Despite Her Release- Several Violations against Blogger Zainab Al-Hashemi
Earlier this week, it was announced that the detainee, Zainab Mohamed Al-Hashemi, had been released after spending nearly eight months in Saudi prisons with complete deprivation of all her legal and human rights.
We welcome Zainab’s release; however, the terms of her release confirm that the Saudi authorities continue to abuse her and violate her most basic rights guaranteed by international laws and human rights treaties to which Saudi Arabia is a party.
According to private sources, Al-Hashemi was released on condition that she would never travel outside the Kingdom, delete all her social media accounts and not participate in any activity of any kind inside the country.
These conditions are similar to her arbitrary and unlawful detention. Although the regime seems to have granted her freedom from detention, it violated her right to move freely, or o express her opinions or assemble.
According to Article 12 of the Universal Declaration of Human Rights, no one shall be subjected to arbitrary interference with his privacy, family, home or correspondence, nor to attacks his honour and reputation. Everyone has the right to be protected by law from such interference or campaigns.
Article 13 states that everyone has the right to freedom of movement and to choose his place of residence within or outside the borders of the state, and everyone has the right to leave any country, including his country or return to it.
Articles 19, 20 and 21, also protect freedom of opinion, expression and assembly, as they stipulate that every person has the right to enjoy freedom of opinion and expression, without harassment, by any means regardless of borders, and every person has the right to freedom of participation in peaceful meetings and associations, and the right to participate in his country’s public affairs.
These and other articles in international treaties, charters and laws confirm that the terms of Zainab Al-Hashemi’s release are systematically violating all her basic human rights, and failure to address these violations by decision-makers in the world constitutes participation and complicity in the continued commission of more violations against detainees in Saudi Arabia.
The Saudi singer, Zainab Al-Hashemi, was arrested as part of the fierce campaign of arrests last May, which affected a large number of activists, and actors on social media. Her news remained cut off without being presented to the judiciary or allowed to communicate with the family or the lawyer until the time of her release.

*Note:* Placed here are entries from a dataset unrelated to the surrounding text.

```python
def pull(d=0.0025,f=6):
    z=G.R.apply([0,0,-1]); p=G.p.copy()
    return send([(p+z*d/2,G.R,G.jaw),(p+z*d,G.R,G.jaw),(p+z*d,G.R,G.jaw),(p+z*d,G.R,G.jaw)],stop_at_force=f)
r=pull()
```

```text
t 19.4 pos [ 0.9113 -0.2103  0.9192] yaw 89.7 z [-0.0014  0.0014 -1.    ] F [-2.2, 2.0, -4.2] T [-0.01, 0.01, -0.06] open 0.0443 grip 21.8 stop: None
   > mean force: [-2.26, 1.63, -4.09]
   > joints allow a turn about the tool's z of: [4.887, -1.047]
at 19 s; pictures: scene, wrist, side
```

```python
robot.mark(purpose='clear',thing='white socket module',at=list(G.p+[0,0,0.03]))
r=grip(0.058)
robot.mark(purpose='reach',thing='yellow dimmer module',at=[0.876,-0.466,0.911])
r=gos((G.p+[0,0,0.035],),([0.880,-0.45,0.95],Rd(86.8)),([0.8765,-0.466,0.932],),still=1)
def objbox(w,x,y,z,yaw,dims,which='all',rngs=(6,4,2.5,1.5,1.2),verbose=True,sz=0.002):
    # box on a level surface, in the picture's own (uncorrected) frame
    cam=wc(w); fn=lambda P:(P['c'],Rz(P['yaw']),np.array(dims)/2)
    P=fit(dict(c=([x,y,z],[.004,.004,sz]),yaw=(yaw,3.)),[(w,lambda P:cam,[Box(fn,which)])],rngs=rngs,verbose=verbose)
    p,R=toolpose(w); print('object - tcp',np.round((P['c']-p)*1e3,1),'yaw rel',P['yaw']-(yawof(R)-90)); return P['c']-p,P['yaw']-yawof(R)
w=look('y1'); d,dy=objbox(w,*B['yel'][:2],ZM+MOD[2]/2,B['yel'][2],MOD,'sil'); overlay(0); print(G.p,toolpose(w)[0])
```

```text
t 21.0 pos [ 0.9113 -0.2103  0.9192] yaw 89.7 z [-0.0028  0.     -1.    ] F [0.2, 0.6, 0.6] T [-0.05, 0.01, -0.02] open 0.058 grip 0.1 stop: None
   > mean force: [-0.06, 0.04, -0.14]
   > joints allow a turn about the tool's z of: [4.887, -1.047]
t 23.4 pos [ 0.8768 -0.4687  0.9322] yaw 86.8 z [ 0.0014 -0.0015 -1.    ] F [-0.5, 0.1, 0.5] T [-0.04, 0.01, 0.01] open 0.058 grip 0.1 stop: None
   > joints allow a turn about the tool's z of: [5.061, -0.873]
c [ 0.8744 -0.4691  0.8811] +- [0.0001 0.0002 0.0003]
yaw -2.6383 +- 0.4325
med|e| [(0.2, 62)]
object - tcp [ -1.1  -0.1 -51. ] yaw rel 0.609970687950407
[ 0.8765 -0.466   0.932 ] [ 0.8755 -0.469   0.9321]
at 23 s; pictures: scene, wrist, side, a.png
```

Zainab Al-Hashemi is considered one of the Saudi social media activists, where those activists are put at risk of security prosecution in Saudi Arabia.
According to private sources, Al-Hashemi was arrested after returning from a medical trip with her husband abroad, where she was forced to return to the funeral of her father, but the authorities arrested her and subjected her to enforced disappearance until this moment and to provide the family with any news or information about her legal position, circumstances and place. and the reasons for her detention.
We affirm that enforced disappearance is a crime punishable by international law and the Charter of the United Nations, which states that “no exceptional circumstance, whether it is a state of war or the threat of war, internal political instability, or any other exceptional case, may be invoked to justify enforced disappearance.”
We call on the governments of the world to take a serious stance that puts an end to the increasing violations of the Saudi regime, as its ongoing violations encourage it to commit more violations every day.